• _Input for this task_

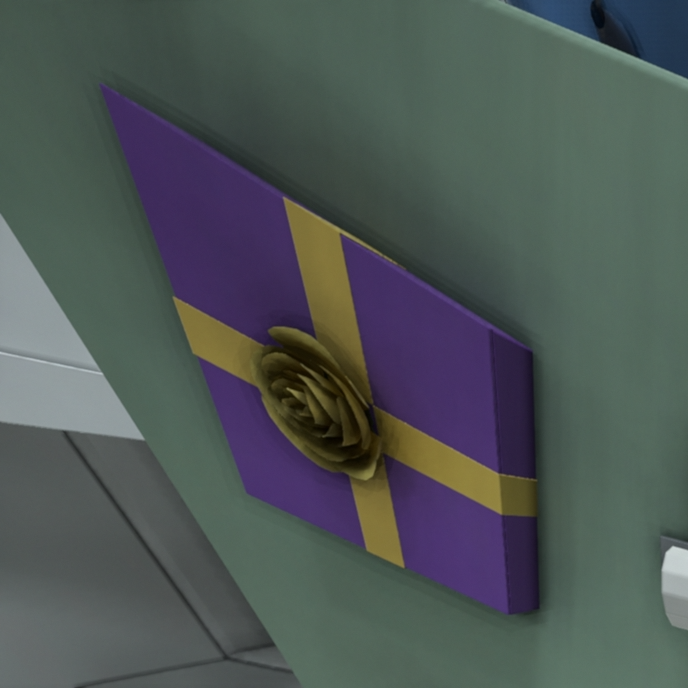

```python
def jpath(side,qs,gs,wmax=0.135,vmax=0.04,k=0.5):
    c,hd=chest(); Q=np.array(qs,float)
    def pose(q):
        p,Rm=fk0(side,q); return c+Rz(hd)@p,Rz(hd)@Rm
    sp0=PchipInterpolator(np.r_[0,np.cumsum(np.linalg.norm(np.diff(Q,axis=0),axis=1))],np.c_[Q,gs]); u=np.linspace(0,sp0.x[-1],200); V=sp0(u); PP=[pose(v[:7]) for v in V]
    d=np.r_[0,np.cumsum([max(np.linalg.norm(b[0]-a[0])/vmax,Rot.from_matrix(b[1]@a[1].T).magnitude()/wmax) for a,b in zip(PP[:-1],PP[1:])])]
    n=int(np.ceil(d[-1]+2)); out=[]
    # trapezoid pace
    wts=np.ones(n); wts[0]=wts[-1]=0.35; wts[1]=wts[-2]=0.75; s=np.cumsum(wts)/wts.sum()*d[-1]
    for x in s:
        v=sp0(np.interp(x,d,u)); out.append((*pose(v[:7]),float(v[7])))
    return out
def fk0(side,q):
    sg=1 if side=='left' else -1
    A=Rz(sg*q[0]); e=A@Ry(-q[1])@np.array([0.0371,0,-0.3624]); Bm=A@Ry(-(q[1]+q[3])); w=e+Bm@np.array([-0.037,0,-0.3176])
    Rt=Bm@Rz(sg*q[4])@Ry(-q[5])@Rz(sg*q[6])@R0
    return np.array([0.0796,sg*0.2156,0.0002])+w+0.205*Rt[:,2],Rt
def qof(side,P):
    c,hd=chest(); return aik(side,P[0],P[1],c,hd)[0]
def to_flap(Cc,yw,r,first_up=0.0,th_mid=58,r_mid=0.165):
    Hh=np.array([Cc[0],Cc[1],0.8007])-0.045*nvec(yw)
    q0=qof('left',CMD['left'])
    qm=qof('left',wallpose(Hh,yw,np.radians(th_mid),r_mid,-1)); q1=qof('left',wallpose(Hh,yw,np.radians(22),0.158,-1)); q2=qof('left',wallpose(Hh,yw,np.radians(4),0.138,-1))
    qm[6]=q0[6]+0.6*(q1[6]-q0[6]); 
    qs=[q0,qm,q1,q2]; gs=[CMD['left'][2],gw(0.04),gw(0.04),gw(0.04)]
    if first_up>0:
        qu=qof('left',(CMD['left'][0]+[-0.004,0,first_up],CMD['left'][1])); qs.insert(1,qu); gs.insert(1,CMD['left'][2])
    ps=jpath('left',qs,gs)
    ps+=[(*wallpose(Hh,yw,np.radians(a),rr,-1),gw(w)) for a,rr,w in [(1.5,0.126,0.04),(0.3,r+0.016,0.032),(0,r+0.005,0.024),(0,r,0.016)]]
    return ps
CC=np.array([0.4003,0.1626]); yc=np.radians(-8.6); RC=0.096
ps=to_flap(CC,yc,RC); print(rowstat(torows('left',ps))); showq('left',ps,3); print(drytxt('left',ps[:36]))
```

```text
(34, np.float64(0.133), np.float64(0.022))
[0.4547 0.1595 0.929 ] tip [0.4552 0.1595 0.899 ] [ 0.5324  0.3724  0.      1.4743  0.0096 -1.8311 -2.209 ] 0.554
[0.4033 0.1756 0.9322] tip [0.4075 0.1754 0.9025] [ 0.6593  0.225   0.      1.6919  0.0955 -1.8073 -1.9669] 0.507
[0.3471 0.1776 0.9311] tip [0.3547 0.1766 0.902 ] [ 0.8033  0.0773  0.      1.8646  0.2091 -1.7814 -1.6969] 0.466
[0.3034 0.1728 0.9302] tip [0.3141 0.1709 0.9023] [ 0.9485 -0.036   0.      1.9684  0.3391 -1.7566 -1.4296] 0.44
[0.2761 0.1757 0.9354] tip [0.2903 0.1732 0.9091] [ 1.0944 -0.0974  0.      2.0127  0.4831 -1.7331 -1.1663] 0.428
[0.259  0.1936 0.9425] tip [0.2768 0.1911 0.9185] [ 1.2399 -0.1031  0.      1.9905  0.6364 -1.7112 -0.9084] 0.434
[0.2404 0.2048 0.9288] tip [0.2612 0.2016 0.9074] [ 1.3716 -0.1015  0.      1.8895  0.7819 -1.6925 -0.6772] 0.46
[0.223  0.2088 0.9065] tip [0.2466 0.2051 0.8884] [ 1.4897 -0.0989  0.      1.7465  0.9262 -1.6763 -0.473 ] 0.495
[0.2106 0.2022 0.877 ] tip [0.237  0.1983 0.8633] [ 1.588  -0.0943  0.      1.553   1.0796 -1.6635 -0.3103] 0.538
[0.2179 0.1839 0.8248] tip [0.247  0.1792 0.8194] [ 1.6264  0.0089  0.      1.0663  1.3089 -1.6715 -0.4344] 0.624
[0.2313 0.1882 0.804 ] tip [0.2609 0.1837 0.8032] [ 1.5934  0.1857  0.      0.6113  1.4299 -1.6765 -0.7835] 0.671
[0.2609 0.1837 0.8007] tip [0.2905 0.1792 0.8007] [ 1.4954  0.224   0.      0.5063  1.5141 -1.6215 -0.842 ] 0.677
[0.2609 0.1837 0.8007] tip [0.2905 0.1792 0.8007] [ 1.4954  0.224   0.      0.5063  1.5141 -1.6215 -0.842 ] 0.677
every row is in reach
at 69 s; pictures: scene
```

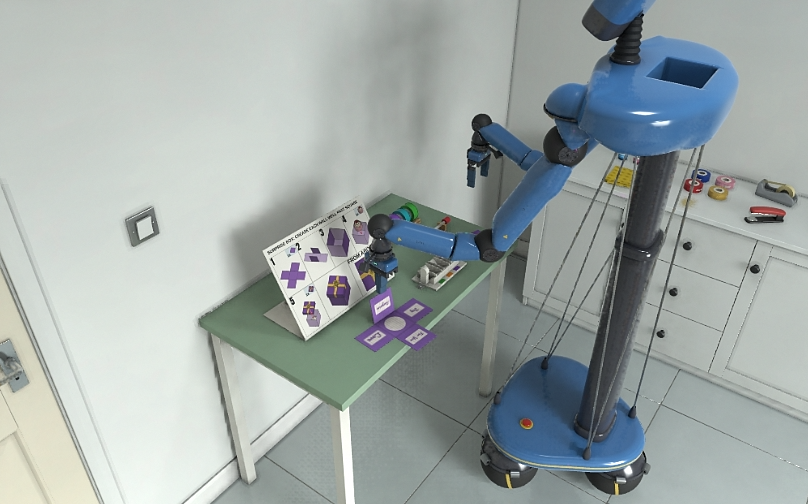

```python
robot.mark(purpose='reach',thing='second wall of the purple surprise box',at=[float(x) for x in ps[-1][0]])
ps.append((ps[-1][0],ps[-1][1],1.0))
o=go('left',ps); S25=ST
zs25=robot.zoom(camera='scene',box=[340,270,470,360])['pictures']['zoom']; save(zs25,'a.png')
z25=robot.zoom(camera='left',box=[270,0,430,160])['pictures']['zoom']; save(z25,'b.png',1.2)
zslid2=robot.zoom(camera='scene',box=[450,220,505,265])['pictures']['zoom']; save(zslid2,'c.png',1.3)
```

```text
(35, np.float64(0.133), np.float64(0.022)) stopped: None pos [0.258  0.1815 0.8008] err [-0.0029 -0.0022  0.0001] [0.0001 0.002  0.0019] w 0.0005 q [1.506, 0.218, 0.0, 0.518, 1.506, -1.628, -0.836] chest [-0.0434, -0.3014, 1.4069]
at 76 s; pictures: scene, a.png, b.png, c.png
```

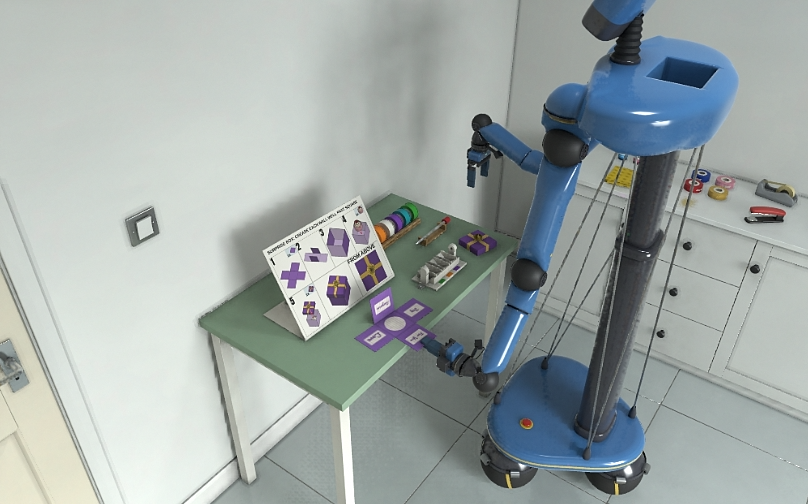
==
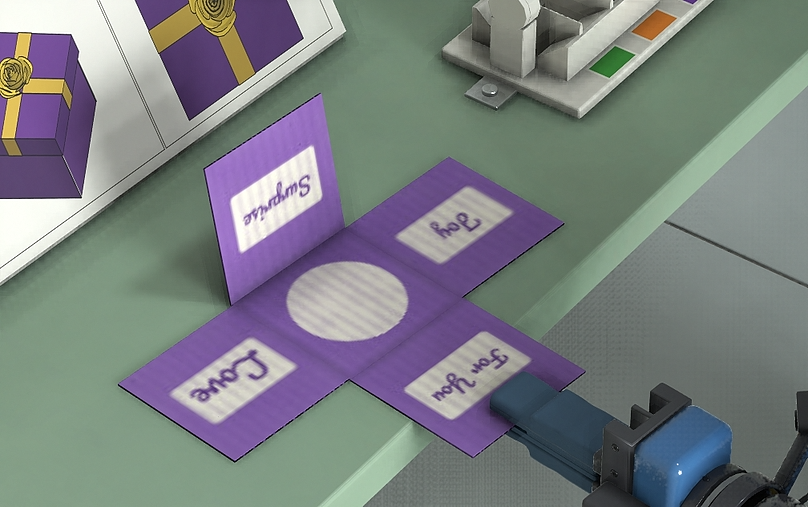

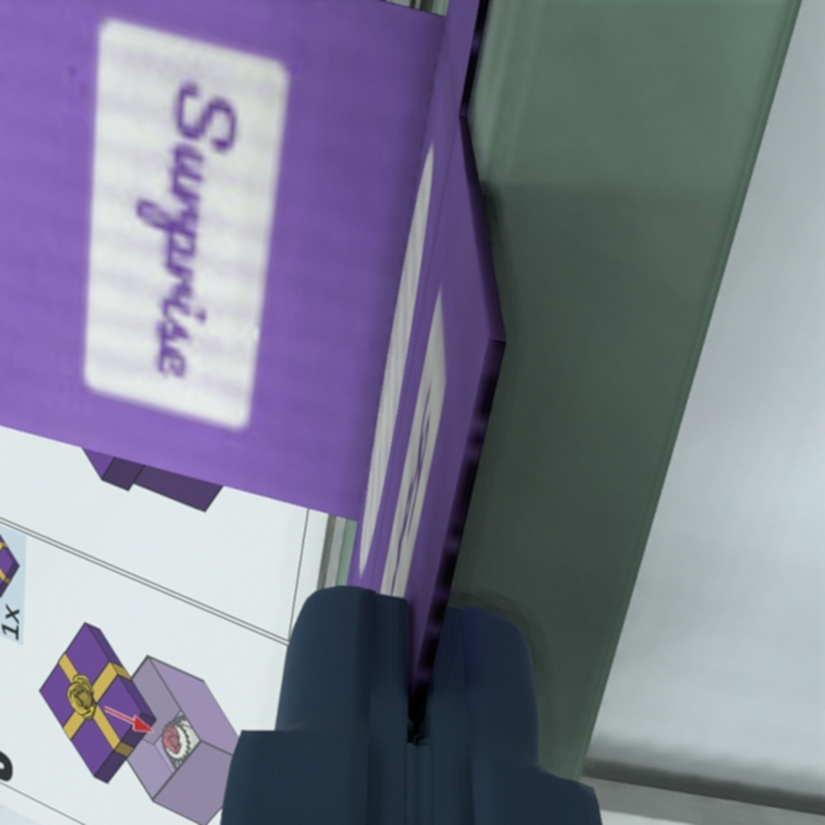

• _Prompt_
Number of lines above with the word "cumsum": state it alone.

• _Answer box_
3